O Globo
A Constituição precisa ser real, e não peça
abstrata para quem vive nas periferias urbanas
Celebramos hoje os 35 anos da promulgação da
Constituição Federal de 1988. Uma oportunidade para a renovação dos
compromissos do Estado e da sociedade brasileira com a democracia. A Assembleia
Nacional Constituinte, convocada em 1987 como parte do processo de transição,
aprovou uma Carta capaz de espelhar a nação que buscava o amanhecer da
liberdade de um Brasil desenhado com todas as cores da aquarela.
Mesmo os segmentos políticos que apontaram
insuficiências na Constituinte travaram embates fortes e fizeram críticas
políticas a seus próprios limites, como no tema relacionado às Forças Armadas e
segurança pública, sem jamais comprometer seu processo. Ainda é ela a melhor
referência de abertura e transparência do Congresso e dos demais Poderes para com
a nação.

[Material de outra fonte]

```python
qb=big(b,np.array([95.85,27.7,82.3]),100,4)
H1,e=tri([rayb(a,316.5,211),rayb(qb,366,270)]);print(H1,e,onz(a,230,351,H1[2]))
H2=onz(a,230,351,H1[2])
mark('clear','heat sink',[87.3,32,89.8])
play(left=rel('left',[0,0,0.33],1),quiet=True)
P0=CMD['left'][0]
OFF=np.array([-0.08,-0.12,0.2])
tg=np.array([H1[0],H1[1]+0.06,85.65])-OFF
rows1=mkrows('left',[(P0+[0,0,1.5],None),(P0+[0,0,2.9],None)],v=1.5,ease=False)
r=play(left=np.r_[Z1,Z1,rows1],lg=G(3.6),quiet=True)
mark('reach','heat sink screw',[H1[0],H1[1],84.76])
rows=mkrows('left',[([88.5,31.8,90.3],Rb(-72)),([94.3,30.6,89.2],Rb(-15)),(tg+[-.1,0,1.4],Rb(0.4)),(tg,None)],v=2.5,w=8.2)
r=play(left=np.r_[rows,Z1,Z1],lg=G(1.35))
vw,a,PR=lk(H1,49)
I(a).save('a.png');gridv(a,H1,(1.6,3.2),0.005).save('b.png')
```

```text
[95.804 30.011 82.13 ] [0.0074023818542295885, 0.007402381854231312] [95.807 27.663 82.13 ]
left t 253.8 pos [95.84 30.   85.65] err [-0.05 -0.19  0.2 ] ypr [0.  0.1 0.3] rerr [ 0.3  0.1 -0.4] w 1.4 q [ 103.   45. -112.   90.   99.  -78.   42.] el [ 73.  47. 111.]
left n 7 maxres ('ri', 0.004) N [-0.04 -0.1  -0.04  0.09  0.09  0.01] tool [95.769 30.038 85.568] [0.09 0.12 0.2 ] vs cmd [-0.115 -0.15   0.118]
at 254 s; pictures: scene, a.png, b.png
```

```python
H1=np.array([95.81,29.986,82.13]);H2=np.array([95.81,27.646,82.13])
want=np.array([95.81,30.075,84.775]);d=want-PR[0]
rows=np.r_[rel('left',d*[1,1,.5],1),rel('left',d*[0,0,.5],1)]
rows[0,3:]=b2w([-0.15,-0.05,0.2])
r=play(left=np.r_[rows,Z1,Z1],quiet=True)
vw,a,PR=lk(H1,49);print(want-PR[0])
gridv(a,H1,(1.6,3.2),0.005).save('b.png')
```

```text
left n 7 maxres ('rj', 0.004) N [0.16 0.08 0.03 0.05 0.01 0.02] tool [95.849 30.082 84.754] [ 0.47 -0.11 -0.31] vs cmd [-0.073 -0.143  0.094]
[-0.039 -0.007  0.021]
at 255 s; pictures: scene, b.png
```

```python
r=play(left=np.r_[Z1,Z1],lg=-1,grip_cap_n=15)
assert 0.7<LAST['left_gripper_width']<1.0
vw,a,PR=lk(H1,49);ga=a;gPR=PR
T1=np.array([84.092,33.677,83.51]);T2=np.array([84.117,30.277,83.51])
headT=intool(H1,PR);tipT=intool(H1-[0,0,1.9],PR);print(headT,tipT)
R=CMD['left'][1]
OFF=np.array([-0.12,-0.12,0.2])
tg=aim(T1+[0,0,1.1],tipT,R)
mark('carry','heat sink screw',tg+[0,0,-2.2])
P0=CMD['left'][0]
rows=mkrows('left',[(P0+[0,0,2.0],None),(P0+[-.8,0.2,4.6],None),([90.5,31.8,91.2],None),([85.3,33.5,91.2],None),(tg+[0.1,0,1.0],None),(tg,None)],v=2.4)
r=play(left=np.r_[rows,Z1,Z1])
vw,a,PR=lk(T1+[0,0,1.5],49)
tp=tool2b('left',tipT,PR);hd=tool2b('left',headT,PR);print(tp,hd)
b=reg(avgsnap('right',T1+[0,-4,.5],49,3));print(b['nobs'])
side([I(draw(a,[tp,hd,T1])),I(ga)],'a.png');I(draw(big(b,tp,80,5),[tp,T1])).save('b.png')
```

Resgatá-la e valorizá-la é reforçar que o caminho da unidade entre os
democratas é irrenunciável.
Ainda assim, nossa Constituição, uma das mais avançadas do mundo, que tem como premissa a dignidade da pessoa humana e o Estado Democrático de Direito, já foi objeto de 131 emendas que demonstram nítida intenção reformadora dos constituintes derivados, mesmo antes da completa regulamentação e efetivação dos princípios nela consagrados.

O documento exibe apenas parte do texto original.